I use the AP manufactured reels that are compatible with Paterson tanks. They are the ones sold as "Arista Premium" by Freestyle Photographic.
If you use the swizzle stick for agitation for anything but the first seconds of development, you are not following Paterson's directions, and you are greatly increasing both the chances of uneven development and the likelihood that the films will travel within the channels of the reel.
I previously experimented with rotary agitation and the Paterson tanks, and found that if I used rotary agitation for anything more than the first 30 seconds of development, two rolls would inevitably move in the reels, and usually overlap.

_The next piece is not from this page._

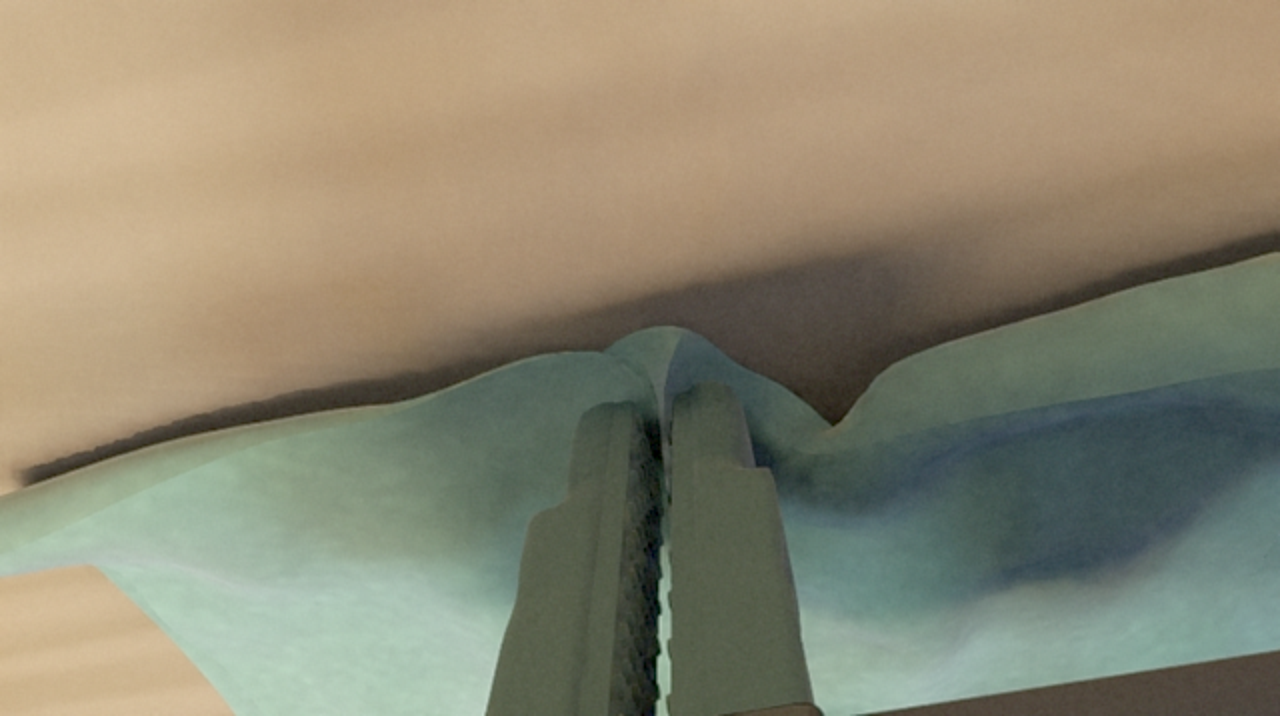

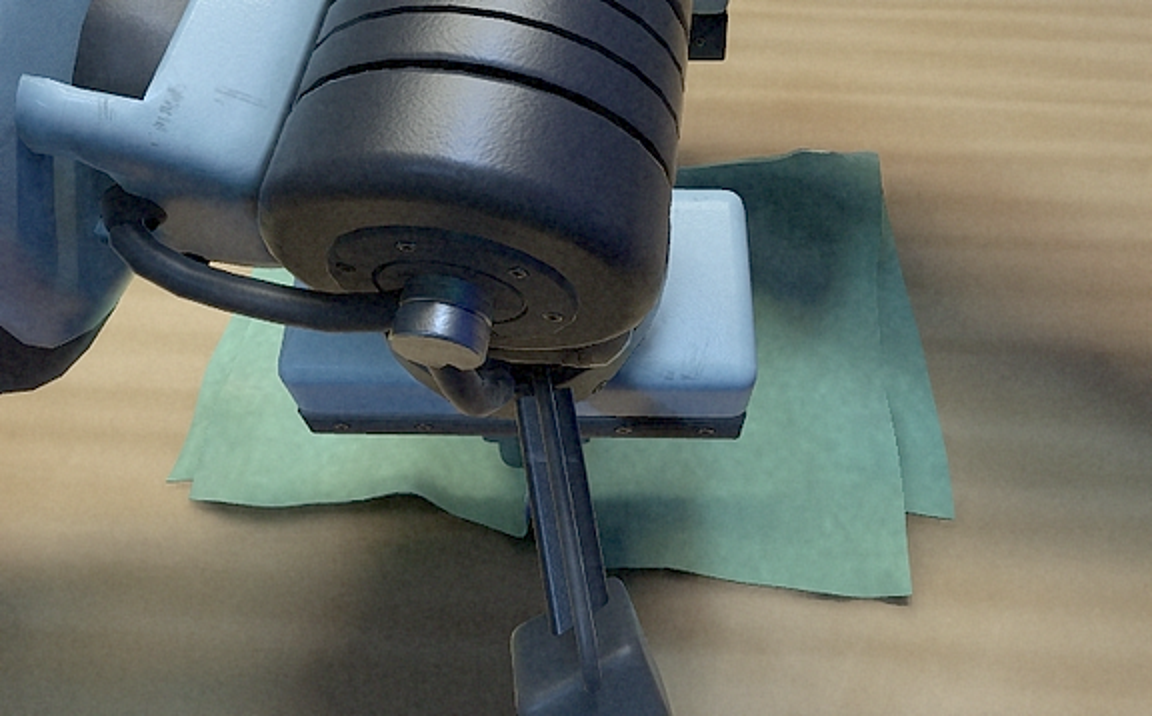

I don't bother with the tape - I can't reliably attach it anyways.
I use R. Gould's method of loading the two rolls.
One thing I do that nobody has mentioned so far is that I pre-soak the film for three minutes before development. I've learned that when the film is in water, stop bath or fixer, it is much less likely to move around than when it is in developer - it is slipperier (?) in developer!
So what I do is:
1) load the reels with two rolls as mentioned, without using tape to attach the films;
2) pre-soak the film in room temperature tap water for three minutes, using continuous rotary agitation;
3) develop the film in room temperature replenished X-Tol, using rotary agitation for the first 30 seconds, and inversion agitation using the Kodak system (5 seconds every 30 seconds) for the balance of the development time;
4) put the film through the stop bath, fixer, rinse and HCA steps using continuous rotary agitation.
The result: no film overlap.
I think (but cannot prove) that the reason that this works is due to the pre-soak. I think (OK, I remember) that film introduced dry into developer is very, very slippery. Whereas, after three minutes in tap water, film isn't nearly as slippery, even after it is transferred to developer.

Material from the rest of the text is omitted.